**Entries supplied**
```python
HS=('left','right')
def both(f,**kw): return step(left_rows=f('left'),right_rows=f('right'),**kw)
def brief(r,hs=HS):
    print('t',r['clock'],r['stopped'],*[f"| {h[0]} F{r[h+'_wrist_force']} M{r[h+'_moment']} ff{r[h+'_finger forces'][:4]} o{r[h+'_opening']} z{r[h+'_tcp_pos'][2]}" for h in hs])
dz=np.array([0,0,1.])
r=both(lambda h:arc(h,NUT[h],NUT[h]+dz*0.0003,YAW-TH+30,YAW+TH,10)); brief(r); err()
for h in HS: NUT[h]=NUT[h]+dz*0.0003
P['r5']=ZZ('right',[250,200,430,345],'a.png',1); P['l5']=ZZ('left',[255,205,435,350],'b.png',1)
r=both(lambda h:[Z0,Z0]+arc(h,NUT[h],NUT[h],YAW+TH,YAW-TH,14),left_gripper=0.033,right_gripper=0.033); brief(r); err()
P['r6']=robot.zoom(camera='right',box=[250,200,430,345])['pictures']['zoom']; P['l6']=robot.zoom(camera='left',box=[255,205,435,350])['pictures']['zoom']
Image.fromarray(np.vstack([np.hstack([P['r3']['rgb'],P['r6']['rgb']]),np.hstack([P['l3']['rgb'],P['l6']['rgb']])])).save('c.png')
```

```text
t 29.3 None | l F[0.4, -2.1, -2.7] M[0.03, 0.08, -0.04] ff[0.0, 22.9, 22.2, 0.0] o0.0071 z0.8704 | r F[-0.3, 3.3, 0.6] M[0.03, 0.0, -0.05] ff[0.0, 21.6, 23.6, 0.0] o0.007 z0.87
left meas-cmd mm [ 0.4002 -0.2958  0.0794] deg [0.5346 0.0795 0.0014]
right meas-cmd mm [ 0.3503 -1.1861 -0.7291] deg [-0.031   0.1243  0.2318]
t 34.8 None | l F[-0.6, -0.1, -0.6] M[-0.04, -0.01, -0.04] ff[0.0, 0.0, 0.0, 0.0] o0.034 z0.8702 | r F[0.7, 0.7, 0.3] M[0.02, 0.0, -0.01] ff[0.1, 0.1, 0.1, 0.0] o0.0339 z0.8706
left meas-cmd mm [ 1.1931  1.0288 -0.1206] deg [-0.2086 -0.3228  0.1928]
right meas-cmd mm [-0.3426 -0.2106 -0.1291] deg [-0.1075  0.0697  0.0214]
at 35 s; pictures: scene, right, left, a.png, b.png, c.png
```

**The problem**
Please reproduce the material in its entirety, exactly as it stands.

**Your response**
```python
HS=('left','right')
def both(f,**kw): return step(left_rows=f('left'),right_rows=f('right'),**kw)
def brief(r,hs=HS):
    print('t',r['clock'],r['stopped'],*[f"| {h[0]} F{r[h+'_wrist_force']} M{r[h+'_moment']} ff{r[h+'_finger forces'][:4]} o{r[h+'_opening']} z{r[h+'_tcp_pos'][2]}" for h in hs])
dz=np.array([0,0,1.])
r=both(lambda h:arc(h,NUT[h],NUT[h]+dz*0.0003,YAW-TH+30,YAW+TH,10)); brief(r); err()
for h in HS: NUT[h]=NUT[h]+dz*0.0003
P['r5']=ZZ('right',[250,200,430,345],'a.png',1); P['l5']=ZZ('left',[255,205,435,350],'b.png',1)
r=both(lambda h:[Z0,Z0]+arc(h,NUT[h],NUT[h],YAW+TH,YAW-TH,14),left_gripper=0.033,right_gripper=0.033); brief(r); err()
P['r6']=robot.zoom(camera='right',box=[250,200,430,345])['pictures']['zoom']; P['l6']=robot.zoom(camera='left',box=[255,205,435,350])['pictures']['zoom']
Image.fromarray(np.vstack([np.hstack([P['r3']['rgb'],P['r6']['rgb']]),np.hstack([P['l3']['rgb'],P['l6']['rgb']])])).save('c.png')
```

```text
t 29.3 None | l F[0.4, -2.1, -2.7] M[0.03, 0.08, -0.04] ff[0.0, 22.9, 22.2, 0.0] o0.0071 z0.8704 | r F[-0.3, 3.3, 0.6] M[0.03, 0.0, -0.05] ff[0.0, 21.6, 23.6, 0.0] o0.007 z0.87
left meas-cmd mm [ 0.4002 -0.2958  0.0794] deg [0.5346 0.0795 0.0014]
right meas-cmd mm [ 0.3503 -1.1861 -0.7291] deg [-0.031   0.1243  0.2318]
t 34.8 None | l F[-0.6, -0.1, -0.6] M[-0.04, -0.01, -0.04] ff[0.0, 0.0, 0.0, 0.0] o0.034 z0.8702 | r F[0.7, 0.7, 0.3] M[0.02, 0.0, -0.01] ff[0.1, 0.1, 0.1, 0.0] o0.0339 z0.8706
left meas-cmd mm [ 1.1931  1.0288 -0.1206] deg [-0.2086 -0.3228  0.1928]
right meas-cmd mm [-0.3426 -0.2106 -0.1291] deg [-0.1075  0.0697  0.0214]
at 35 s; pictures: scene, right, left, a.png, b.png, c.png
```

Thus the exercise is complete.